Although my father, along with every other employee of America
Potash, was a union member my mother never liked or trusted unions.
That was very common among people in and from the south.
Clover Street House - Photo by unknown
That was a tough one, but we pulled it through and by that time
the company had built more new houses in Trona, and we was able to
get one. We lived in a new duplex at 214 Clover Street.

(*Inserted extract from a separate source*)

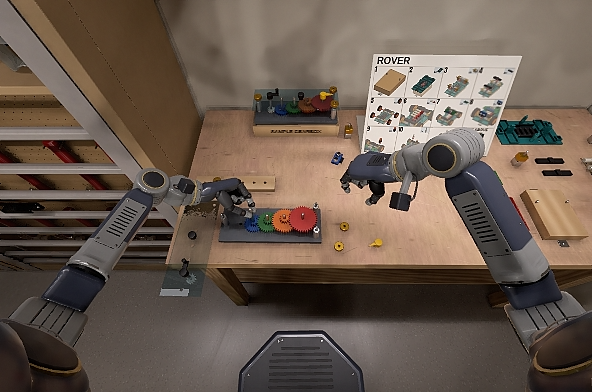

Uncle John Black lived with us, and the first thing they did was
build in part of the screened-in back porch for a bedroom. The
duplexes had only one bedroom. We lived there for a year or
better, and then we was able to get a house at 105 Argus Ave., so
that is our home now, only they have changed the address. Now it is
83136 Argus. We rented it from the company till 1954 when the
company sold all their houses to their employees, and we bought it.
Which I can say our house here at 83136 Argus Ave. has been our
happy home for about 30 years, since 1942 to 1972.
Display at Old Guest House Museum
- Photo by David Stevens Copyright 1996
This house was called an E-type house. It was originally built
with one bedroom. It had a screened porch across the full width of
the back and another porch across the width of the front. When we
moved in, part of the back porch had been converted to a bedroom
which I shared with my brothers until I was a senior in high school
in 1952. At that time the company moved us into a two bedroom
apartment in Wildrose Apartments, while they remodeled our house and
added another bedroom on the front. They used half of the front
porch as part of the living room and half of the original living
room became the bedroom. That was my bedroom. The rent on the house
was something like $16 per month. The company had a maintenance crew
who painted the houses and kept them in good repair. The company
sold the house for $3800 in 1954. After my parents bought the house,
they remodeled the house again and added the rest of the front porch
to the living room. They also built a patio room on the back.